2. A column type vacuum circuit breaker according to claim 1, wherein: the switching-on driving unit and the switching-off driving unit are shifting rods, a first switching-on locking block is arranged at the end part of the switching-on half shaft, a first switching-off locking block is arranged at the end part of the switching-off half shaft, and a second switching-on locking block matched with the first switching-on locking block and a second switching-off locking block matched with the first switching-off locking block are arranged on the shifting rods.

3. A column type vacuum circuit breaker according to claim 1, wherein: the switching-on driving unit is a first electromagnetic push rod, and the switching-off driving unit is a second electromagnetic push rod.

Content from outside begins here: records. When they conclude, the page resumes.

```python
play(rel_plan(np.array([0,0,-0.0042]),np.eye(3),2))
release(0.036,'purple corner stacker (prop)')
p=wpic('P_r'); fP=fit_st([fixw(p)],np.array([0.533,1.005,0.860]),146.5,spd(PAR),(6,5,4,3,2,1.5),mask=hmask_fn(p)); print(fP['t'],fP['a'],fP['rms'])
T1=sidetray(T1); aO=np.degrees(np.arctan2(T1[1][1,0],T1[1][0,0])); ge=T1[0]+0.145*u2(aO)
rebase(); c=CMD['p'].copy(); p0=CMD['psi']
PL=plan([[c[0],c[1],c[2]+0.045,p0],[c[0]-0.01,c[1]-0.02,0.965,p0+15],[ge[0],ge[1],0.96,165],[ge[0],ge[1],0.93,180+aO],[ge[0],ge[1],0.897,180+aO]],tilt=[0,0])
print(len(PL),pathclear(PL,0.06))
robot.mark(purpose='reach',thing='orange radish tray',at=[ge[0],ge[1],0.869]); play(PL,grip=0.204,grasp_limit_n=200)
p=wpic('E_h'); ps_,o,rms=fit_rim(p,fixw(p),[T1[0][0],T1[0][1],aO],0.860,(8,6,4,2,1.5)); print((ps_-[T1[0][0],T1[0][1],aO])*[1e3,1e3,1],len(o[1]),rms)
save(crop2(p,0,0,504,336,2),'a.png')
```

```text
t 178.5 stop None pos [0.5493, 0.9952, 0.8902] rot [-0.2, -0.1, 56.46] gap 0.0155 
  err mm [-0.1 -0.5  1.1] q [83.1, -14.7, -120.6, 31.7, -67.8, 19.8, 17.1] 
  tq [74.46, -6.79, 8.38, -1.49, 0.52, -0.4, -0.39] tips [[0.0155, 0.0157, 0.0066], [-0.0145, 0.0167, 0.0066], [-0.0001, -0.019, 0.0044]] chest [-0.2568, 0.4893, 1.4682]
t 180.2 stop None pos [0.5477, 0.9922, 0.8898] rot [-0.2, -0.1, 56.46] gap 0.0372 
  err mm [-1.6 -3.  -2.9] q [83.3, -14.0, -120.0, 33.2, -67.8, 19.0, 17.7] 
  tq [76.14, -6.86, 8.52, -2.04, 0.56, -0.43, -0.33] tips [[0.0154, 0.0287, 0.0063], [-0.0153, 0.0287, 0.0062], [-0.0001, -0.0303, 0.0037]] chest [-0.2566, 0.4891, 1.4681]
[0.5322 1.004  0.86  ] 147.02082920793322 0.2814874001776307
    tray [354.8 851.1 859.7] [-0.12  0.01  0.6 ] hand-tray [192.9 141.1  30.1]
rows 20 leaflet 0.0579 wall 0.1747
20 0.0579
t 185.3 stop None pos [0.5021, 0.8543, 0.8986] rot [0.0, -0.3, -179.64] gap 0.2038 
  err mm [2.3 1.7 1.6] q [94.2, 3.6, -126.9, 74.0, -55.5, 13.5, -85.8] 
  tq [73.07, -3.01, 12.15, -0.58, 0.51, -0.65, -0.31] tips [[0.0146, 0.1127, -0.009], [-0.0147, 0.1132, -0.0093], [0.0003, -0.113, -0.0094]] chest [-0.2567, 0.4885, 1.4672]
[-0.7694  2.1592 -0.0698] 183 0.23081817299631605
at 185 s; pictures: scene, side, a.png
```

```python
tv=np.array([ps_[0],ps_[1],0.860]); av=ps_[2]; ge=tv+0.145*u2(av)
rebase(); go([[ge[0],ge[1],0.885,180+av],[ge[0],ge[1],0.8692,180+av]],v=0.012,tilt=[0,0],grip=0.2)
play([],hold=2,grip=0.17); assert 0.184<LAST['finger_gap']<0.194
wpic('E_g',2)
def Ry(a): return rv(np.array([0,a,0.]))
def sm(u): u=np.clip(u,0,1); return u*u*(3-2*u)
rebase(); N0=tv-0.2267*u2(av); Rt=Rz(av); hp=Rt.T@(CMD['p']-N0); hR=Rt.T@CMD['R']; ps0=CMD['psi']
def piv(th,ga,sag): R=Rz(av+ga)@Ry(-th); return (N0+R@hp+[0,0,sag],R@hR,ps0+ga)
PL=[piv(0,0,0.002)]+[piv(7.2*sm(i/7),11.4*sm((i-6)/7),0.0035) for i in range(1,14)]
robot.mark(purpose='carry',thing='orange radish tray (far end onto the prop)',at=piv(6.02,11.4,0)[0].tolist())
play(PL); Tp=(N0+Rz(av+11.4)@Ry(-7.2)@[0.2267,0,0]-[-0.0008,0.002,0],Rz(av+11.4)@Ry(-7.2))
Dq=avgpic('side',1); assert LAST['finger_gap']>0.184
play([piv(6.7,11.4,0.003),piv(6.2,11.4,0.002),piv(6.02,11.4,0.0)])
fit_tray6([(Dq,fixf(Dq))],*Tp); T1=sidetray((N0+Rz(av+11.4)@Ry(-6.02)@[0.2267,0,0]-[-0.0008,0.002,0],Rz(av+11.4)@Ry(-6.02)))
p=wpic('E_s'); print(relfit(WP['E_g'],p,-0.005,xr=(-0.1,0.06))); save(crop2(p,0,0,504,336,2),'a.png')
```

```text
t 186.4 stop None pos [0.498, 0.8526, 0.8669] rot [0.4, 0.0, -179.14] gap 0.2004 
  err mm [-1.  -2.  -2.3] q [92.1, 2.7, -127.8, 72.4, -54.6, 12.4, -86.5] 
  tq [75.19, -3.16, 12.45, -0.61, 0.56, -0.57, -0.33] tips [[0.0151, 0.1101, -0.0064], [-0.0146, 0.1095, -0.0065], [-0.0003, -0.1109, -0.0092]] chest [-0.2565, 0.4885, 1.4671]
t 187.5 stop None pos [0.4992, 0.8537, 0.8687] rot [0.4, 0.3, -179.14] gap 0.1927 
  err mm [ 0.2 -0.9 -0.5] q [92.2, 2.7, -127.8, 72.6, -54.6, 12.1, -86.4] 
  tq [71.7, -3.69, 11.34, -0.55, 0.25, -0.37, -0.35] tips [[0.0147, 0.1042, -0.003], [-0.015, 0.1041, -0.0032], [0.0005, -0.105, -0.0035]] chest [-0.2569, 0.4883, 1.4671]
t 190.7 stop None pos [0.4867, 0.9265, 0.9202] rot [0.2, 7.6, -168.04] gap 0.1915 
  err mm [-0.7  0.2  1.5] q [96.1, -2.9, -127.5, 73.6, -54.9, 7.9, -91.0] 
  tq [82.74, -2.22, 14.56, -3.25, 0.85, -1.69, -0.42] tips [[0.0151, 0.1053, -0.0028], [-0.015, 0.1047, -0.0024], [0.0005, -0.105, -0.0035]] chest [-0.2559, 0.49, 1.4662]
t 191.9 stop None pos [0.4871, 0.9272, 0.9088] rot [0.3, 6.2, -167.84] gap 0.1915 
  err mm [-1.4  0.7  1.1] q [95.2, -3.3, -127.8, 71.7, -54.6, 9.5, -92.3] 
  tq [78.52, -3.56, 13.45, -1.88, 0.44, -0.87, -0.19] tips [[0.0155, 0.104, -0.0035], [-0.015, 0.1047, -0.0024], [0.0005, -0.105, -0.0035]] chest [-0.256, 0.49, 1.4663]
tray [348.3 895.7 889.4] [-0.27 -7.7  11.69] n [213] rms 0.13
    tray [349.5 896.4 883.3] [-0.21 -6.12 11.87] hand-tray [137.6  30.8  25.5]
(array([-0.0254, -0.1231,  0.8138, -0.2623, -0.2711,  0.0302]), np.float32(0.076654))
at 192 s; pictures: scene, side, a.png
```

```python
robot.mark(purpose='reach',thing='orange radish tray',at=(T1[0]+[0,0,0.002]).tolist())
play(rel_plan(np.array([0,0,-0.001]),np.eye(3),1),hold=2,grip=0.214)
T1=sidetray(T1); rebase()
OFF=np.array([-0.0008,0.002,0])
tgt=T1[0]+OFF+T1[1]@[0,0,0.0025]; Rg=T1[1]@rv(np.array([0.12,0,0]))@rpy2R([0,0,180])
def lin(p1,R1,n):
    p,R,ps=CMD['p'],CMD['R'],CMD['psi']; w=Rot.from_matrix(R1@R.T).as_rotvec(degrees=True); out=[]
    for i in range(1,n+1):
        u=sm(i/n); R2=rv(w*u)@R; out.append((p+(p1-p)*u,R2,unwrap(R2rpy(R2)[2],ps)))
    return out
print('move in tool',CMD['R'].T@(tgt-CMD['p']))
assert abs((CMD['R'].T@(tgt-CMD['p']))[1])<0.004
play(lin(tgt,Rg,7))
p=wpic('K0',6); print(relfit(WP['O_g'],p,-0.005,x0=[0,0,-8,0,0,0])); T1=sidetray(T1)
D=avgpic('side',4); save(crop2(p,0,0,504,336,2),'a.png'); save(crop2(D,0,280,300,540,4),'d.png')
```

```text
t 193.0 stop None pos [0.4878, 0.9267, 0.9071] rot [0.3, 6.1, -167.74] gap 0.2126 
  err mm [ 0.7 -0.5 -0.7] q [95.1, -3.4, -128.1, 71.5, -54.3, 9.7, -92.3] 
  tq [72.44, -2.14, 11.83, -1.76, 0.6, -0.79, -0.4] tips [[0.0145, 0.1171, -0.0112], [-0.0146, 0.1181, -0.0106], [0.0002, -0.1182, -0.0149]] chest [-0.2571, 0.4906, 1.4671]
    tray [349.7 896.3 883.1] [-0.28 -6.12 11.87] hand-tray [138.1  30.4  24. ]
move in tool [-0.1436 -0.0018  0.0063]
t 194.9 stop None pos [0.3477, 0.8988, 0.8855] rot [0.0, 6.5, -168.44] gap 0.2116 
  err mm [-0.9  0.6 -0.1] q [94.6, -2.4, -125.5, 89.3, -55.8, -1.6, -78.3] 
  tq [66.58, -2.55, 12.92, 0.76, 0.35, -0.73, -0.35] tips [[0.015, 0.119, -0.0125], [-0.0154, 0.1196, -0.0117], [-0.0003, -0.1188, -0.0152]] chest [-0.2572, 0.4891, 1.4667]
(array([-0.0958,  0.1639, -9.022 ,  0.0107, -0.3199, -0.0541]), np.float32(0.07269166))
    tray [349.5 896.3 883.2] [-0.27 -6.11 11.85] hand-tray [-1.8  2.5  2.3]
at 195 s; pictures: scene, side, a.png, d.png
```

4. A column type vacuum circuit breaker according to claim 1, wherein: the energy storage unit is a rocker, and the rocker is meshed with the first gear through a second gear.

5. A column type vacuum circuit breaker according to claim 1, wherein: the energy storage unit is a motor, and the motor is meshed with the first gear through a second gear.

6. A column type vacuum circuit breaker according to claim 1, wherein: the driving mechanism further comprises a first side plate and a second side plate, and the first side plate and the second side plate form a parallel double-layer structure.

7. A column type vacuum circuit breaker according to claim 1, wherein: the switching-on and switching-off pointer is used for indicating the switching-on and switching-off state and is in transmission connection with the driving connecting rod.

8. A column type vacuum circuit breaker according to claim 1, wherein: the energy storage pointer is used for indicating the energy storage state of the closing spring and is connected with the first main shaft.